In 1913 he became a member of the Ukrainian Medical Society. In 1915-1918 he lived and worked in Kyiv. From 1918, he served in the Ukrainian Galician Army and taught at the School of Red Yeomanry in Kyiv. He was arrested and imprisoned. He worked as a doctor at the Red Cross clinic.

In the fall of 1923, after returning to Galicia, J. Lopatinsky opened a medical practice in Holohory, Zolochiv district. He settled in the village of Holohory. In Holohory he was active in public education. He created a village choir, a reading room, a drama group, and maintained creative ties with the Zolochiv Boyan Music Society. In 1935, the community of Zolochiv organized a concert of Lopatinsky's works, which was attended by the author himself.

Much of the artist's music is lost. He was the founder of the cooperative "Torban Music Publishers".

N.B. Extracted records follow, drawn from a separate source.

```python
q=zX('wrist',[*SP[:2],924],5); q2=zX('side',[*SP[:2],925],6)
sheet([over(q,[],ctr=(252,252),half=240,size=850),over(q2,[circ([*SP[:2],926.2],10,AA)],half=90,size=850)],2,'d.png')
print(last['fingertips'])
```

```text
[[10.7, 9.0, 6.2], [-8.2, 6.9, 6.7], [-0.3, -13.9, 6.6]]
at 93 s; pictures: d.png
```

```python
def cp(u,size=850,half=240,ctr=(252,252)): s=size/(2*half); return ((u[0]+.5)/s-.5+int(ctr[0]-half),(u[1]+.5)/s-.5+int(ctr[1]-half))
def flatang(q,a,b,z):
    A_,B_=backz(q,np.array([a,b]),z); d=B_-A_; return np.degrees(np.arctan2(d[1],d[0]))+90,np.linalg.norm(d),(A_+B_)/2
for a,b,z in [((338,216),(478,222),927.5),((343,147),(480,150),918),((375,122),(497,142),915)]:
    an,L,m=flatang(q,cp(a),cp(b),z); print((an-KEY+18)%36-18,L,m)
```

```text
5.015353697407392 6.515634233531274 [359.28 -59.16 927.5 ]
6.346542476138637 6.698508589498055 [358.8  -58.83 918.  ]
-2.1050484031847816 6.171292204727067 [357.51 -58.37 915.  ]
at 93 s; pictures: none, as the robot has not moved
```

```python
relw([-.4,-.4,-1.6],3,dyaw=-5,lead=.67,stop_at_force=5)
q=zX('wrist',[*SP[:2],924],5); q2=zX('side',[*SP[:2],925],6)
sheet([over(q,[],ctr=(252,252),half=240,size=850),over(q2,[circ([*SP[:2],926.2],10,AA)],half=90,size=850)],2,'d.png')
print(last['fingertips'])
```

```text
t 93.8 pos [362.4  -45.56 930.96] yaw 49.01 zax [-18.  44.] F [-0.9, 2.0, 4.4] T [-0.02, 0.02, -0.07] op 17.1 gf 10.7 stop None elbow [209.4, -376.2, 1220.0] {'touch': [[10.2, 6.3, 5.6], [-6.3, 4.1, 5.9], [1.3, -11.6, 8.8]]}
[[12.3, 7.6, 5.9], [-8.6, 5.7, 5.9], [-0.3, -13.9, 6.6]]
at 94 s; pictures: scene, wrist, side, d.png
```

He died in January 1936 and was buried in Holohirky.

His works include
Opera.

"Aeneas on a Journey" (libretto by M. Kurtseba based on the poem by I. Kotliarevsky, 1911);
"Oksana (1914, lost, unfinished);
"The Tale of the Rocks" (libretto, 1926);
"The Dream of the Sagittarius (unfinished);
children's opera "The Star of Happiness" (20s, unfinished).
Instrumental works

works for brass band, including the march for brass band "Echo from Ukraine";
"Trifles" for violin and piano;
6 collections of "Ukrainian Dances" for piano (1905-1913);
waltzes.
Other works

operetta "A Glass of Water" (1911);
music to the comedy "Mother-in-law" (1898);
the chorus "Arise, Ukraine!" (lyrics by S. Yarychevsky, 1905);
solos (about 100) - "Ancient Spring" (lyrics by Lesya Ukrainka, 1887), "Dream" (lyrics by O. Makonei, 1904), "Clouds" (lyrics by M. Voronoi, 1906), "My Heart Burns" (lyrics by Lesya Ukrainka), "How to Make a Good Life" (lyrics by M. Voronoi). Lesya Ukrainka), "As You Hear in the Night" (lyrics by Ivan Franko, 1910), "I Loved You" (lyrics by Alexander Pushkin, in Ukrainian), "In the Forest by the Ford" (lyrics by Taras Shevchenko).
Honors.
Honorary member of the Vienna Authors' Union.